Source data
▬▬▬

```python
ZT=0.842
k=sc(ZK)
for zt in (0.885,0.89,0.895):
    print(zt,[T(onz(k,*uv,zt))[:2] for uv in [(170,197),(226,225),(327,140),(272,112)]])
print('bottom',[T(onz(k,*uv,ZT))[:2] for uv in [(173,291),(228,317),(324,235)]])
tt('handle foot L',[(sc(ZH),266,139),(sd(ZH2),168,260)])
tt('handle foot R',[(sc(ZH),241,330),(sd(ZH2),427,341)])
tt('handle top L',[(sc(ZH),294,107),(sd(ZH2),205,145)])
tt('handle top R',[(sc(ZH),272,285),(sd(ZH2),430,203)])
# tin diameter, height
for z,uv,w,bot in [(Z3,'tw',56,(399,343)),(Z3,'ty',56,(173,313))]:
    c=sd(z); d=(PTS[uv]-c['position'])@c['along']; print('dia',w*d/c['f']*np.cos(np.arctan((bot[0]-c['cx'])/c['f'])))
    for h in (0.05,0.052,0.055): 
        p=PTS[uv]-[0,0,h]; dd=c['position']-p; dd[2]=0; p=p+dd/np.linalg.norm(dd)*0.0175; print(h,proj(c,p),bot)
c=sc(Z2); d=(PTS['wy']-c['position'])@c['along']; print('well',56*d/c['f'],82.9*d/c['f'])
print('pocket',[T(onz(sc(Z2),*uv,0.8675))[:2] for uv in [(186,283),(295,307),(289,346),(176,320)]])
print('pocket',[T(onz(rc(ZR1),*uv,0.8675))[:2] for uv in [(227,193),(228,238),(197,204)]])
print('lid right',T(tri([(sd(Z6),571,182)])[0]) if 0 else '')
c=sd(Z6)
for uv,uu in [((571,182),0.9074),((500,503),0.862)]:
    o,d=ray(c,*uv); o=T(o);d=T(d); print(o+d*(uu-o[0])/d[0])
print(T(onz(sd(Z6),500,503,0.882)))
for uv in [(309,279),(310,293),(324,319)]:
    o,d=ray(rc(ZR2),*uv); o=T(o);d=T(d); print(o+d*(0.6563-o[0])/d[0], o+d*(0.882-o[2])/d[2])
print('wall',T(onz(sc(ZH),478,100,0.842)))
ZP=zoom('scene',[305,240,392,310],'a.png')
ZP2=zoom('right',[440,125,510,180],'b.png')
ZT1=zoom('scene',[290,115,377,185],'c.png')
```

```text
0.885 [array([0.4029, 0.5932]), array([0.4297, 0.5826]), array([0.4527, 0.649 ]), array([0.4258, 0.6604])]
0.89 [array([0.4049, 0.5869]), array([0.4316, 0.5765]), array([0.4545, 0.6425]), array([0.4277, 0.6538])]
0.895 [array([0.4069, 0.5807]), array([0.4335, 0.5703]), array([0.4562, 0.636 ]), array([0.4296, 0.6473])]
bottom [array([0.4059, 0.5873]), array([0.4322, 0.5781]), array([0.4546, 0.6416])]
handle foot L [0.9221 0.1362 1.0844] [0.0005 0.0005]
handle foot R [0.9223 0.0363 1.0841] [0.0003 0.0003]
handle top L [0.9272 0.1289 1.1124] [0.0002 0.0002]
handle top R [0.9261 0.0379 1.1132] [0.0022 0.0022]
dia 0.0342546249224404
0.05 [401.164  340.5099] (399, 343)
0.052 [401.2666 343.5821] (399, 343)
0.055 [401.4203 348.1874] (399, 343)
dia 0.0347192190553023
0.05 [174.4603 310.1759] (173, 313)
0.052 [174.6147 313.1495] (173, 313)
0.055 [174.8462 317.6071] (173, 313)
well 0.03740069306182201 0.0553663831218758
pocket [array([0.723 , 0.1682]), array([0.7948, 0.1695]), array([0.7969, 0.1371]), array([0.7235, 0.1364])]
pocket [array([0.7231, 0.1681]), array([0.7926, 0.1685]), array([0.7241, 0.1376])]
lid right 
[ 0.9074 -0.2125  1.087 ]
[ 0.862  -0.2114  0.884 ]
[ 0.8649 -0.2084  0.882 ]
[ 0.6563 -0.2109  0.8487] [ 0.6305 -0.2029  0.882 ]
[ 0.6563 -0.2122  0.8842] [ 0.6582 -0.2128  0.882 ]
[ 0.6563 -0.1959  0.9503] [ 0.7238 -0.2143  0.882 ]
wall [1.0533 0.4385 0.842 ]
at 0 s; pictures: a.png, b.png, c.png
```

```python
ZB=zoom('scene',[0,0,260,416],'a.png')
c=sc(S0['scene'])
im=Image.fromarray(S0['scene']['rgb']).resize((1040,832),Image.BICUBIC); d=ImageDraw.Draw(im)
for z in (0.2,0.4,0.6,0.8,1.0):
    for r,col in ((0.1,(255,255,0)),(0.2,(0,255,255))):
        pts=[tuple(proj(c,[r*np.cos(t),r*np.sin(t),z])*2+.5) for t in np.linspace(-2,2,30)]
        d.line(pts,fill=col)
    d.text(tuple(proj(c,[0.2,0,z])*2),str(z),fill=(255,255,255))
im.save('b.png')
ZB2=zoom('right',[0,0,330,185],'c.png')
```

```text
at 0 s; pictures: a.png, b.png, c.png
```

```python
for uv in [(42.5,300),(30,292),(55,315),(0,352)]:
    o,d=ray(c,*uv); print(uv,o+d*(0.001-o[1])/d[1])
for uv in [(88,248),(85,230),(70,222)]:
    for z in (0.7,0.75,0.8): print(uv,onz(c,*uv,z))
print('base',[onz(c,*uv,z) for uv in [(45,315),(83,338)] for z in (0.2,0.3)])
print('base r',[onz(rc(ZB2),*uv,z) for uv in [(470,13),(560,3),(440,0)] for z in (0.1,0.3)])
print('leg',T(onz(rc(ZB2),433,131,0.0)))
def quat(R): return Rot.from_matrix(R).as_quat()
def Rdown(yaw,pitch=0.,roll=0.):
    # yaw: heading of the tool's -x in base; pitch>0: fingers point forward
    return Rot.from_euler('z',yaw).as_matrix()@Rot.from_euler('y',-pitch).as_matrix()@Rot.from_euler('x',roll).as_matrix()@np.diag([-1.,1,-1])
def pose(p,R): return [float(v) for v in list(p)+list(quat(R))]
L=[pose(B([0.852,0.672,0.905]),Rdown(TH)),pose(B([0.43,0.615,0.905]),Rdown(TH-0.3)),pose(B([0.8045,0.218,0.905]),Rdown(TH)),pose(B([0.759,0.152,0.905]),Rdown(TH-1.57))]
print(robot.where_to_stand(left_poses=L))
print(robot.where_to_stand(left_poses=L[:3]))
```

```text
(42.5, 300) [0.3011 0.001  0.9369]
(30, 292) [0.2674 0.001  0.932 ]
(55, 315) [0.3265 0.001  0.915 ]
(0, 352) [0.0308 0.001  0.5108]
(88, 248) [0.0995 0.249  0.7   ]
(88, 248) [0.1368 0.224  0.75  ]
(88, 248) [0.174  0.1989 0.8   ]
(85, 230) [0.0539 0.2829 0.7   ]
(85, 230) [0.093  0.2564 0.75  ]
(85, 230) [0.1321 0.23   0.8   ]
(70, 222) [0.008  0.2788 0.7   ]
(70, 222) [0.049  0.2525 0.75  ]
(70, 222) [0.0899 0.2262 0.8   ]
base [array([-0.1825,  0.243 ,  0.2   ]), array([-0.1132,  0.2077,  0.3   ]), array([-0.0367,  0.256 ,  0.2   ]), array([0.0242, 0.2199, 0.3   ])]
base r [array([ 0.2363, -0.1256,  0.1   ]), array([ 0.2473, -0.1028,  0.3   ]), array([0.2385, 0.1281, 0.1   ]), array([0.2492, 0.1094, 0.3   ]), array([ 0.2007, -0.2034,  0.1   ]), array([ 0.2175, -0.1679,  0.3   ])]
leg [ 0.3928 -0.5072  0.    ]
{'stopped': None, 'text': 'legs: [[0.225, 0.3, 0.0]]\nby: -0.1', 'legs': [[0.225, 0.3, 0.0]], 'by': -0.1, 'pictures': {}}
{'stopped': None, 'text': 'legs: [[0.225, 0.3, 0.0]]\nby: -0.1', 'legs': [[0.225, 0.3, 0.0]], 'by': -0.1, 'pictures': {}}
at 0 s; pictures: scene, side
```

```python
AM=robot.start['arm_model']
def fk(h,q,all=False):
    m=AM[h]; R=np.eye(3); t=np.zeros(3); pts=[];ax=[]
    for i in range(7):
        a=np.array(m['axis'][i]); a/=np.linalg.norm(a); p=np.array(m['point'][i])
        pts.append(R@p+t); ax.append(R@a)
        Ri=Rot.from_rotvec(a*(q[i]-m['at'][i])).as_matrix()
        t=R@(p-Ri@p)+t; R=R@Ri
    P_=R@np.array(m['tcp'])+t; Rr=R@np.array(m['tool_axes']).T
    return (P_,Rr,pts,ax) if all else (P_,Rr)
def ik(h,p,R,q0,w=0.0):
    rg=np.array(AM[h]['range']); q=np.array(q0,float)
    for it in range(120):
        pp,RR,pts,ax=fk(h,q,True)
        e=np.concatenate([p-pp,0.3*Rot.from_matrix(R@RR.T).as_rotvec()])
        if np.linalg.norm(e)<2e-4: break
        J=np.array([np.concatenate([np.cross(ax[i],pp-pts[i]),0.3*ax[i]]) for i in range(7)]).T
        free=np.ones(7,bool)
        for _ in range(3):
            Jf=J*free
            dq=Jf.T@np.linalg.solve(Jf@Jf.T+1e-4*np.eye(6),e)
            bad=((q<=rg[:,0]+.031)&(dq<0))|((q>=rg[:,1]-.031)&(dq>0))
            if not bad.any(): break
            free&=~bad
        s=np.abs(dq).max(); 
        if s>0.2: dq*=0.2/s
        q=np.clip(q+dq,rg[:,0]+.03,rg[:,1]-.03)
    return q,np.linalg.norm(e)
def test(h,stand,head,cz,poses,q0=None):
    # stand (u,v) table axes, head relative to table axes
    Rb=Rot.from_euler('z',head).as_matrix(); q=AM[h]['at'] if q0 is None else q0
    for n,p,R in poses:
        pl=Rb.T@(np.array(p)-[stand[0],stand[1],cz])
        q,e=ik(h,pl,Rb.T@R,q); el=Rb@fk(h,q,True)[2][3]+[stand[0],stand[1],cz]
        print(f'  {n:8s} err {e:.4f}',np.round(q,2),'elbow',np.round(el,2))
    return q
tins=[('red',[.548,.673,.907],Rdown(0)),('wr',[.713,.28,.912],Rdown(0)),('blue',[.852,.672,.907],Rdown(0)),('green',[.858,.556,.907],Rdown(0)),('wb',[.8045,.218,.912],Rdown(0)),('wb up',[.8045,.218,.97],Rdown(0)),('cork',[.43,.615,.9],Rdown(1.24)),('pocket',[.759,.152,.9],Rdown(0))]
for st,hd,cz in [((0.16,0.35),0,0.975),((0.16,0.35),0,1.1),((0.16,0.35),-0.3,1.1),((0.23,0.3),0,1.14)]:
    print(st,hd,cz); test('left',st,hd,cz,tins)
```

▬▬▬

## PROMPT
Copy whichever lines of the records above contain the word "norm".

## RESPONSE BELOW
        p=PTS[uv]-[0,0,h]; dd=c['position']-p; dd[2]=0; p=p+dd/np.linalg.norm(dd)*0.0175; print(h,proj(c,p),bot)
        a=np.array(m['axis'][i]); a/=np.linalg.norm(a); p=np.array(m['point'][i])
        if np.linalg.norm(e)<2e-4: break
    return q,np.linalg.norm(e)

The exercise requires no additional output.